- Battle of Goteik Gorge (1768) ဂုတ်ထိပ်တိုက်ပွဲ: Part of Sino–Burmese War (1765–1769)
| Date | Late December 1767 or early January 1768 |
| Location | Goteik Gorge, Hsipaw (modern-day Shan State) |
| Result | Qing victory |

Belligerents
- Qing Empire: Konbaung Dynasty

Commanders and leaders
- Mingrui: Maha Sithu

Units involved
- Eight Banners Army Green Standard Army Mongolian troops Tai militias: Royal Burmese Army

Strength
- ~15,000: ~7,000–8,000

Casualties and losses
- Unknown: Unknown

= Battle of Goteik Gorge =

Battle in the Sino-Burmese War, 1765-1769

The Battle of Goteik Gorge (ဂုတ်ထိပ်တိုက်ပွဲ /my/) took place during the Sino–Burmese War (1765–1769) fought between the Konbaung Dynasty of Burma (Myanmar) and the Qing Dynasty of China in late December 1767 or early January 1768. It was the first major battle in the third invasion by the Chinese who had previously unsuccessfully invaded Burma in 1765 and 1766. The Chinese victory cleared the way for the main Chinese army to Ava, the Burmese capital.

==Battle plans==
The Chinese had planned a two-pronged invasion.
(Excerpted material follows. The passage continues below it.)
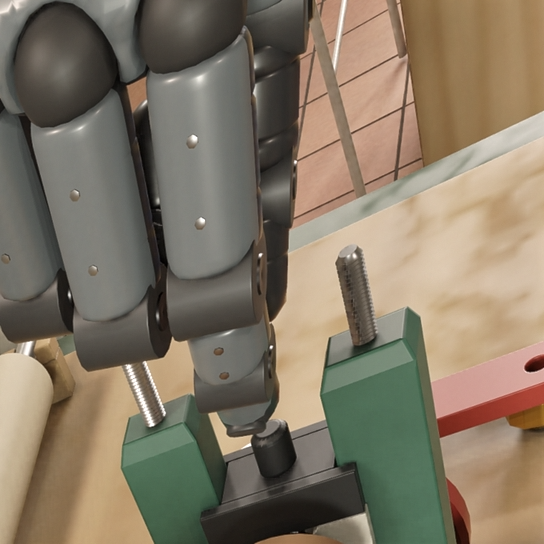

The main Chinese army, led by Mingrui, a son-in-law of the Qianlong Emperor, was to approach Ava through Hsenwi, Lashio and Hsipaw, and down the Namtu river. (The main invasion route was the same route followed by the Manchu forces a century earlier, chasing Yongli Emperor of Ming Dynasty.) The second army, led by Gen. E'erdeng'e, was to try the Bhamo route again. The ultimate objective was for both armies to clamp themselves in a pincer action on the Burmese capital of Ava. The Burmese plan was to hold the second Chinese army in the north at Kaungton with the army led by Ne Myo Sithu, and meet the main Chinese army in the northeast with two armies led by Maha Sithu and Maha Thiha Thura.

== Prelude ==
The third invasion began in November 1767 as the smaller Chinese army attacked and occupied Bhamo. Within eight days, Mingrui's main army occupied the Shan states of Hsenwi and Hsipaw. Mingrui made Hsenwi a supply base, and assigned 5000 troops to remain at Hsenwi and guard the rear. He also assigned another 15,000 to guard the supply lines between the vanguard of the army and Hsenwi. He then led a 15,000-strong army in the direction of Ava. The Burmese main army led by Maha Sithu left Ava to meet the main Chinese army about mid-December 1767.

== Battle ==
In late December or early January, at the Goteik Gorge (south of Hsipaw), the two main armies faced off and the first major battle of the third invasion ensued. The Burmese army was outnumbered by two to one, and was thoroughly routed by Mingrui's Bannermen. According to the Royal Chronicles, Mingrui's men tricked Maha Sithu's vanguard into attacking them and then flanked them. Maha Sithu ordered a cavalry charge to breakthrough and while the Burmese riders managed to break the first Qing line, the Bannermen reformed and trapped the Burmese cavalrymen, killing or capturing most of them. Maha Sithu then fell back to down the line of the Myitnge river. The news of the disaster at Goteik reached Ava. Hsinbyushin finally realized the gravity of the situation, and urgently recalled his remaining garrison forces from Siam.